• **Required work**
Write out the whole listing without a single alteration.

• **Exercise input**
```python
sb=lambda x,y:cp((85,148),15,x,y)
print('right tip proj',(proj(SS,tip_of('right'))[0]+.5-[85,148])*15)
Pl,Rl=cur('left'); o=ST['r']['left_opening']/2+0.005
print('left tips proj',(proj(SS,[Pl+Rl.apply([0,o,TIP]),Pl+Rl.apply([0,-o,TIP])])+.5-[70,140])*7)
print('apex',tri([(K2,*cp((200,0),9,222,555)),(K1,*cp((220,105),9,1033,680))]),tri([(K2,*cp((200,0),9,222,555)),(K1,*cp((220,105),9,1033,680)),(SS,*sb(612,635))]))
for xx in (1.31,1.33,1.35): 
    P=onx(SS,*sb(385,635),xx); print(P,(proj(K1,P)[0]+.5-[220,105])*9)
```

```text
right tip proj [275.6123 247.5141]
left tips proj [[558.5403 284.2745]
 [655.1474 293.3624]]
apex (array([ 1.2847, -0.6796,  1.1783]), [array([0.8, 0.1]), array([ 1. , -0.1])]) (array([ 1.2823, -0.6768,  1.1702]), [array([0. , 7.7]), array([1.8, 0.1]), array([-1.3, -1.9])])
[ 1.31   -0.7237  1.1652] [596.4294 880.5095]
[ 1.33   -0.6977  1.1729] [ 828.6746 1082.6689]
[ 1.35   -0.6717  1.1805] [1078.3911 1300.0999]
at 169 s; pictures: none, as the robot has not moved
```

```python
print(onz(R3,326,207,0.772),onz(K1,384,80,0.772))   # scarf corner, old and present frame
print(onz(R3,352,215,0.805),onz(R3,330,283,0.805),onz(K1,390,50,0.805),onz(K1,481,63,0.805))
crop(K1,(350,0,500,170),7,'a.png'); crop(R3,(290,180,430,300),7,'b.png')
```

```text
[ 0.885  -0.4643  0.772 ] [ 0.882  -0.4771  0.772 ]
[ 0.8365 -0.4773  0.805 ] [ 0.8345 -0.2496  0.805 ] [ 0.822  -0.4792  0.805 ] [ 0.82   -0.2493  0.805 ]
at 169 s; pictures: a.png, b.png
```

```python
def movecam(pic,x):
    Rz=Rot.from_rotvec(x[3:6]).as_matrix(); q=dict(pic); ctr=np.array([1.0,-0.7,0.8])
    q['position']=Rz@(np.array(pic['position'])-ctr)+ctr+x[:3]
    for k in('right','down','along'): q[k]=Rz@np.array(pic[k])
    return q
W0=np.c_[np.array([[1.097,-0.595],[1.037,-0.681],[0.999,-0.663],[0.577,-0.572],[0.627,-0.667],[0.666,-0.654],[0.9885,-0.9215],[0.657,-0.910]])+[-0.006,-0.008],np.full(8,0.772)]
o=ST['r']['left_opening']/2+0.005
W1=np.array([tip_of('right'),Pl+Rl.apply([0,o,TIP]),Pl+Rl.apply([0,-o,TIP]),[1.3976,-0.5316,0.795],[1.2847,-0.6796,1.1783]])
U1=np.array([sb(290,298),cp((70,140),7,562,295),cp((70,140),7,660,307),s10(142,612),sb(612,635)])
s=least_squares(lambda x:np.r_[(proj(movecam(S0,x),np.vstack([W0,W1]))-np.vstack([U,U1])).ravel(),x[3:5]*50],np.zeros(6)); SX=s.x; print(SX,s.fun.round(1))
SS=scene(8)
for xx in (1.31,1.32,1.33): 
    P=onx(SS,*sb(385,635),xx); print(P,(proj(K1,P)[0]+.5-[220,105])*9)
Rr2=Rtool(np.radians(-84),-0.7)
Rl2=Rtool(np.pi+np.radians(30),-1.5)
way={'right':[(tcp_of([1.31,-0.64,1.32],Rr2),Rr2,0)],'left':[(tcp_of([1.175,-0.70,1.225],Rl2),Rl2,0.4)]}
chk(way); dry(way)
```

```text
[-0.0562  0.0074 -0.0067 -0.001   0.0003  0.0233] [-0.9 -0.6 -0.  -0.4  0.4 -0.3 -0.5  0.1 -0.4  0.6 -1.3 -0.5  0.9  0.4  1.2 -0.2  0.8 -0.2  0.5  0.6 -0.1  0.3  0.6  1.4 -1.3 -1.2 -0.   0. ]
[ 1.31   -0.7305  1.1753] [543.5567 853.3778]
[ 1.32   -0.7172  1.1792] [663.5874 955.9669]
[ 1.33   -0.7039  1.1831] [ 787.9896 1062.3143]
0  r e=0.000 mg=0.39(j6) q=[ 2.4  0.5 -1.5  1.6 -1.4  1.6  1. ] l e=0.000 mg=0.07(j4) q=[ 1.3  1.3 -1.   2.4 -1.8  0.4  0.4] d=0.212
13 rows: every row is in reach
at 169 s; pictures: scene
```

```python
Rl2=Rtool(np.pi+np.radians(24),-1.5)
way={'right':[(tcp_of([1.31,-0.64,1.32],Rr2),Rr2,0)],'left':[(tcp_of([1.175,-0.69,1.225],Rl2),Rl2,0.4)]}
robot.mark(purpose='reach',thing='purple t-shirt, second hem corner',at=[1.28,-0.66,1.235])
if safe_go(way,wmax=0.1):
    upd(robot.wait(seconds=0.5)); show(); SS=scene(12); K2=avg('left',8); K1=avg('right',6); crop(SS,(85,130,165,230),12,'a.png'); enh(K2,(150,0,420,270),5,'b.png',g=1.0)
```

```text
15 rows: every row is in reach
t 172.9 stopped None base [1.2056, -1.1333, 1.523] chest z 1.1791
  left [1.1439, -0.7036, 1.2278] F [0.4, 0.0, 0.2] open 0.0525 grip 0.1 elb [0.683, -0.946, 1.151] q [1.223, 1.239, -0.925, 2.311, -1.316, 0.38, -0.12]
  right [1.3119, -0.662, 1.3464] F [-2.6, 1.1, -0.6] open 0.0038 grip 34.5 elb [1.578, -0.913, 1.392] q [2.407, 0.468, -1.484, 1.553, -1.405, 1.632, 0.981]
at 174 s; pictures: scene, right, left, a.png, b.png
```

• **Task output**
```python
sb=lambda x,y:cp((85,148),15,x,y)
print('right tip proj',(proj(SS,tip_of('right'))[0]+.5-[85,148])*15)
Pl,Rl=cur('left'); o=ST['r']['left_opening']/2+0.005
print('left tips proj',(proj(SS,[Pl+Rl.apply([0,o,TIP]),Pl+Rl.apply([0,-o,TIP])])+.5-[70,140])*7)
print('apex',tri([(K2,*cp((200,0),9,222,555)),(K1,*cp((220,105),9,1033,680))]),tri([(K2,*cp((200,0),9,222,555)),(K1,*cp((220,105),9,1033,680)),(SS,*sb(612,635))]))
for xx in (1.31,1.33,1.35): 
    P=onx(SS,*sb(385,635),xx); print(P,(proj(K1,P)[0]+.5-[220,105])*9)
```

```text
right tip proj [275.6123 247.5141]
left tips proj [[558.5403 284.2745]
 [655.1474 293.3624]]
apex (array([ 1.2847, -0.6796,  1.1783]), [array([0.8, 0.1]), array([ 1. , -0.1])]) (array([ 1.2823, -0.6768,  1.1702]), [array([0. , 7.7]), array([1.8, 0.1]), array([-1.3, -1.9])])
[ 1.31   -0.7237  1.1652] [596.4294 880.5095]
[ 1.33   -0.6977  1.1729] [ 828.6746 1082.6689]
[ 1.35   -0.6717  1.1805] [1078.3911 1300.0999]
at 169 s; pictures: none, as the robot has not moved
```

```python
print(onz(R3,326,207,0.772),onz(K1,384,80,0.772))   # scarf corner, old and present frame
print(onz(R3,352,215,0.805),onz(R3,330,283,0.805),onz(K1,390,50,0.805),onz(K1,481,63,0.805))
crop(K1,(350,0,500,170),7,'a.png'); crop(R3,(290,180,430,300),7,'b.png')
```

```text
[ 0.885  -0.4643  0.772 ] [ 0.882  -0.4771  0.772 ]
[ 0.8365 -0.4773  0.805 ] [ 0.8345 -0.2496  0.805 ] [ 0.822  -0.4792  0.805 ] [ 0.82   -0.2493  0.805 ]
at 169 s; pictures: a.png, b.png
```

```python
def movecam(pic,x):
    Rz=Rot.from_rotvec(x[3:6]).as_matrix(); q=dict(pic); ctr=np.array([1.0,-0.7,0.8])
    q['position']=Rz@(np.array(pic['position'])-ctr)+ctr+x[:3]
    for k in('right','down','along'): q[k]=Rz@np.array(pic[k])
    return q
W0=np.c_[np.array([[1.097,-0.595],[1.037,-0.681],[0.999,-0.663],[0.577,-0.572],[0.627,-0.667],[0.666,-0.654],[0.9885,-0.9215],[0.657,-0.910]])+[-0.006,-0.008],np.full(8,0.772)]
o=ST['r']['left_opening']/2+0.005
W1=np.array([tip_of('right'),Pl+Rl.apply([0,o,TIP]),Pl+Rl.apply([0,-o,TIP]),[1.3976,-0.5316,0.795],[1.2847,-0.6796,1.1783]])
U1=np.array([sb(290,298),cp((70,140),7,562,295),cp((70,140),7,660,307),s10(142,612),sb(612,635)])
s=least_squares(lambda x:np.r_[(proj(movecam(S0,x),np.vstack([W0,W1]))-np.vstack([U,U1])).ravel(),x[3:5]*50],np.zeros(6)); SX=s.x; print(SX,s.fun.round(1))
SS=scene(8)
for xx in (1.31,1.32,1.33): 
    P=onx(SS,*sb(385,635),xx); print(P,(proj(K1,P)[0]+.5-[220,105])*9)
Rr2=Rtool(np.radians(-84),-0.7)
Rl2=Rtool(np.pi+np.radians(30),-1.5)
way={'right':[(tcp_of([1.31,-0.64,1.32],Rr2),Rr2,0)],'left':[(tcp_of([1.175,-0.70,1.225],Rl2),Rl2,0.4)]}
chk(way); dry(way)
```

```text
[-0.0562  0.0074 -0.0067 -0.001   0.0003  0.0233] [-0.9 -0.6 -0.  -0.4  0.4 -0.3 -0.5  0.1 -0.4  0.6 -1.3 -0.5  0.9  0.4  1.2 -0.2  0.8 -0.2  0.5  0.6 -0.1  0.3  0.6  1.4 -1.3 -1.2 -0.   0. ]
[ 1.31   -0.7305  1.1753] [543.5567 853.3778]
[ 1.32   -0.7172  1.1792] [663.5874 955.9669]
[ 1.33   -0.7039  1.1831] [ 787.9896 1062.3143]
0  r e=0.000 mg=0.39(j6) q=[ 2.4  0.5 -1.5  1.6 -1.4  1.6  1. ] l e=0.000 mg=0.07(j4) q=[ 1.3  1.3 -1.   2.4 -1.8  0.4  0.4] d=0.212
13 rows: every row is in reach
at 169 s; pictures: scene
```

```python
Rl2=Rtool(np.pi+np.radians(24),-1.5)
way={'right':[(tcp_of([1.31,-0.64,1.32],Rr2),Rr2,0)],'left':[(tcp_of([1.175,-0.69,1.225],Rl2),Rl2,0.4)]}
robot.mark(purpose='reach',thing='purple t-shirt, second hem corner',at=[1.28,-0.66,1.235])
if safe_go(way,wmax=0.1):
    upd(robot.wait(seconds=0.5)); show(); SS=scene(12); K2=avg('left',8); K1=avg('right',6); crop(SS,(85,130,165,230),12,'a.png'); enh(K2,(150,0,420,270),5,'b.png',g=1.0)
```

```text
15 rows: every row is in reach
t 172.9 stopped None base [1.2056, -1.1333, 1.523] chest z 1.1791
  left [1.1439, -0.7036, 1.2278] F [0.4, 0.0, 0.2] open 0.0525 grip 0.1 elb [0.683, -0.946, 1.151] q [1.223, 1.239, -0.925, 2.311, -1.316, 0.38, -0.12]
  right [1.3119, -0.662, 1.3464] F [-2.6, 1.1, -0.6] open 0.0038 grip 34.5 elb [1.578, -0.913, 1.392] q [2.407, 0.468, -1.484, 1.553, -1.405, 1.632, 0.981]
at 174 s; pictures: scene, right, left, a.png, b.png
```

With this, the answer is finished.